The Georgia legislature wrapped up the 2017 legislative session in the wee hours of Friday morning leaving the dust to settle on the nearly 400 votes cast over the last three months, but the Columbus metropolitan area has two state representatives that affiliate with the same political party but vote considerably different.
How do the 2017 voting records of State representative John Pezold, who was elected in 2012, and State representative Richard Smith, who was elected in 2004, compare?
John Pezold voted NO 90 out of 391* times putting him at a 23% NO-vote rate while Richard Smith voted NO 2 out of 391 times leaving him with a 0.50% NO-vote rate. Pezold was also the second highest ranking representative for casting NO-votes during the 2017 session.
Legislation on which Richard Smith voted NO:
- House Bill 441 which adjusted code section for spendthrift trusts (Pezold also voted NO. The bill did NOT pass the Senate)
- House Bill 142 which assess late fees on employers who fail to provide tax documents to employees before the federal and state-mandated deadlines. (Pezold also voted NO. The bill did NOT pass the Senate)
Bills Pezold voted against while Smith voted in favor:
- House Bill 202 which increases the salary of the Governor to $175,000 annually (sent to Gov)
- House Bill 125 which provides tax exemptions for people who have their yachts repaired in Georgia if over $500,000 (sent to Gov)
- House Bill 208 which increases the hunting and fishing licensing fees (sent to Gov)
- House Bill 225 which adds a sales tax to rideshare purchases like Uber and Lyft as well as any other transaction which originates online — food delivery, Air B&B, etc. (no vote in Senate)
- House Bill 452 which was amended in the Senate during the final hours of the session. The bill allows for persons to be arrested and charged with domestic terrorism, though the language angered First Amendment activists who say the bill could target protesters – peaceful and otherwise – and the federal government already had such laws in place. (sent to Gov)

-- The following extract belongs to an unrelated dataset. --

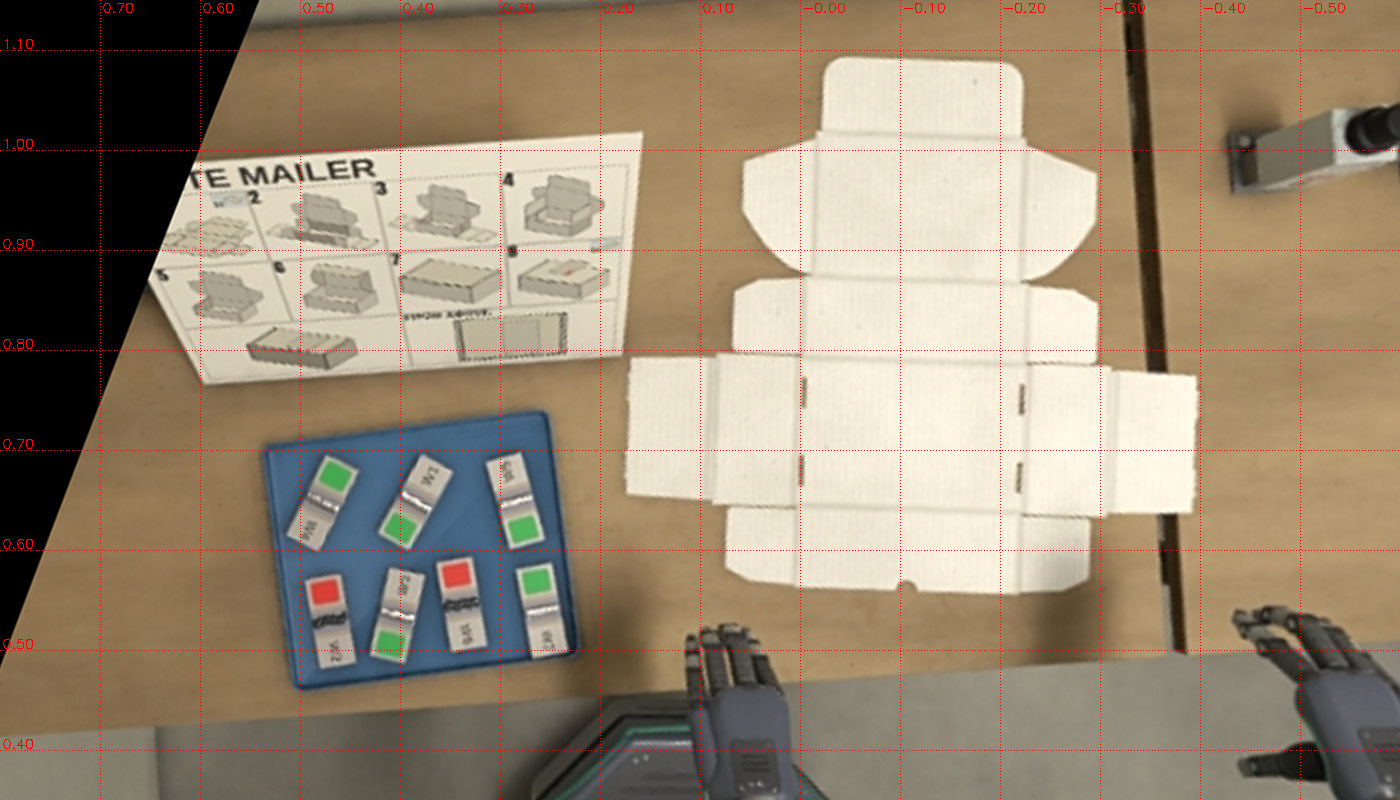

- House Bill 338 which is Governor Deal’s replacement bill for the failed Opportunity School District Amendment that flopped in November. The bill allows for takeovers for what the state deems as “failing schools.” (sent to Gov)

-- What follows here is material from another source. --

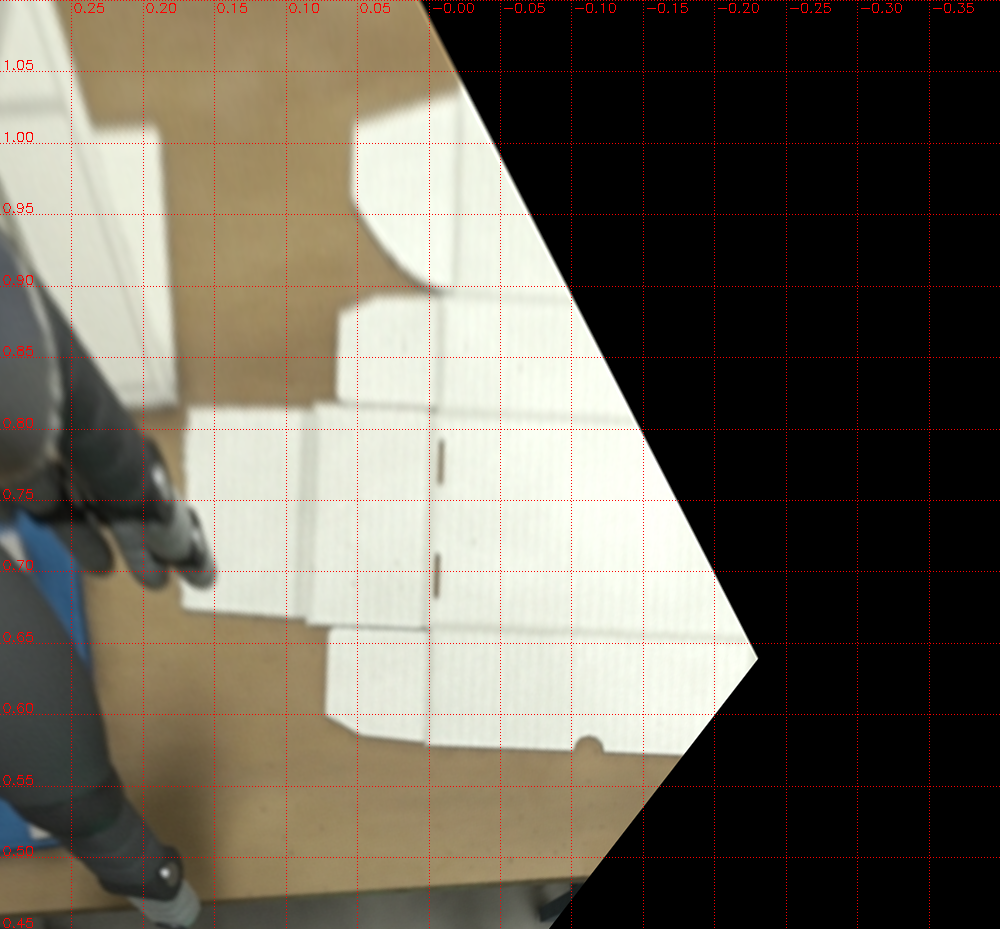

- House Bill 199 which grants tax credits to persons/companies that invest in the entertainment industry (Sent to Gov)
- House Bill 264 which doubles the state bond amount for the Georgia World Congress Center from $200 million to $400 million (sent to Gov)
- SB 201 which dictates that business owners must allow employees to use paid leave time to care for family members, despite company policy, if the employer already provides sick leave (Sent to Gov)

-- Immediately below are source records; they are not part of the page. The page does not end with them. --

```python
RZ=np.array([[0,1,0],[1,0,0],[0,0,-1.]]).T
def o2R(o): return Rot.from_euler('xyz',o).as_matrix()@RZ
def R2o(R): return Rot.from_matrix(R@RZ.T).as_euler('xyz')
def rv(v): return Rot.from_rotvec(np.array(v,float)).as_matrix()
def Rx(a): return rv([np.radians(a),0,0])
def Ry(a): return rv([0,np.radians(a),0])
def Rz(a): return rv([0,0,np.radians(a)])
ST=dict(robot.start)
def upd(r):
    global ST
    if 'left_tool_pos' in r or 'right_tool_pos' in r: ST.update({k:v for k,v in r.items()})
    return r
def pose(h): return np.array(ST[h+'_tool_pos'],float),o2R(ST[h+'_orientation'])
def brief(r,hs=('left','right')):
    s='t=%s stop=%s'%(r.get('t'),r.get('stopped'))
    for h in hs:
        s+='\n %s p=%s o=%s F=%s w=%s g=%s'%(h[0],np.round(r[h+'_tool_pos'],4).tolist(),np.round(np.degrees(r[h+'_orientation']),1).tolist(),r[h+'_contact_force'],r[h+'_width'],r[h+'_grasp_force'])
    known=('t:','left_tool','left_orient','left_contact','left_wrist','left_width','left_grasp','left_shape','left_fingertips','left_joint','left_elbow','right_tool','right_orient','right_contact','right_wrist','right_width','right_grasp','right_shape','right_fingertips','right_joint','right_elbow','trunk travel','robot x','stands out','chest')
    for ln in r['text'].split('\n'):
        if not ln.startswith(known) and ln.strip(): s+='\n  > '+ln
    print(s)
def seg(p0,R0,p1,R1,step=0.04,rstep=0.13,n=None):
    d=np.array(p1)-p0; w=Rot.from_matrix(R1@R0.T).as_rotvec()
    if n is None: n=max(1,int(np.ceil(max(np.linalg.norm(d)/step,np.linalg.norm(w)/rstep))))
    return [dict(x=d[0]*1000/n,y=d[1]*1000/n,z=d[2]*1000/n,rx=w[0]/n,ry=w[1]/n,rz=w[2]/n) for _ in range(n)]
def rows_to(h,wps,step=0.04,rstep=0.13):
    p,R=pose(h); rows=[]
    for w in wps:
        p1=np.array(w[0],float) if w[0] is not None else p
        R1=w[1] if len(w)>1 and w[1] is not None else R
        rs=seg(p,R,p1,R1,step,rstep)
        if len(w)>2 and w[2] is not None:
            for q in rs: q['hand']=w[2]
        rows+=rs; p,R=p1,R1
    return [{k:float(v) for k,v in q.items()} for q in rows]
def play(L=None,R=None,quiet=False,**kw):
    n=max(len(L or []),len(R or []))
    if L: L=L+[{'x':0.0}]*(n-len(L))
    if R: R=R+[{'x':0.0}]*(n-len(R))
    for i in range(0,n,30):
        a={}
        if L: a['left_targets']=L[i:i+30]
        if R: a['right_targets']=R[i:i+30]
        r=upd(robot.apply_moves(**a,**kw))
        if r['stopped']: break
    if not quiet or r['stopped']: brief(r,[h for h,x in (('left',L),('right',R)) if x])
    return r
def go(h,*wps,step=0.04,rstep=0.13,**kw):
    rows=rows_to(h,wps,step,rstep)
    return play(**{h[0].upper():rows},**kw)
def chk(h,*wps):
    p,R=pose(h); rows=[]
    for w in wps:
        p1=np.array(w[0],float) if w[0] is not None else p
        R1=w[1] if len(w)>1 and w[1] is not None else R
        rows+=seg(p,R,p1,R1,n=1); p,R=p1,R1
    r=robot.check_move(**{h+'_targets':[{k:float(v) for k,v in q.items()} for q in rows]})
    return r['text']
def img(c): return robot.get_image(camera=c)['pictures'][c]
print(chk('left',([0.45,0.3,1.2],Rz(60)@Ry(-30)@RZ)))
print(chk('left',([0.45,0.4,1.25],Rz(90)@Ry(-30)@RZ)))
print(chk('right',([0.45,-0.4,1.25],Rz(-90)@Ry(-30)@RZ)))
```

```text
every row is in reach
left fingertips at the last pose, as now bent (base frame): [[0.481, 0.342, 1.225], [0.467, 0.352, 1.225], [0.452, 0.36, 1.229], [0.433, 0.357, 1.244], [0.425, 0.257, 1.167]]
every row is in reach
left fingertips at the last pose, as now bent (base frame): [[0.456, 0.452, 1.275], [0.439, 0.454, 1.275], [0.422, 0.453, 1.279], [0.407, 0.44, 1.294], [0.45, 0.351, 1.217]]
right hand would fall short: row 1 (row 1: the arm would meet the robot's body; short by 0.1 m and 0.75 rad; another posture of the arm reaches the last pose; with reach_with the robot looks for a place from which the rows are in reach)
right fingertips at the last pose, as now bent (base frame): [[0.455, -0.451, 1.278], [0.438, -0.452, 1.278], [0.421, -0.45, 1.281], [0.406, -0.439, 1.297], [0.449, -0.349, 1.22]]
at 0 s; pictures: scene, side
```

- Senate Bill 183 that allows state dollars to back bonds issued to private developers of the State Road and Tollway Authority (sent to Gov)
- Senate Bill 193, known as the “Friends with Benefits Bill,” which allows patients diagnosed with venereal diseases like chlamydia and gonorrhea to obtain an extra antibiotic prescription for their sexual partner or partners, while also providing funding to pregnancy resource centers that operate as 501(c)3s. (sent to Gov)
- Senate Bill 70 which extends the Hospital Bed Tax for an additional 3 years (sent to Gov)
- House Bill 275 which regulates the practice of wake surfing and outlines when wake surfing is not permissible in Georgia (did not pass Senate)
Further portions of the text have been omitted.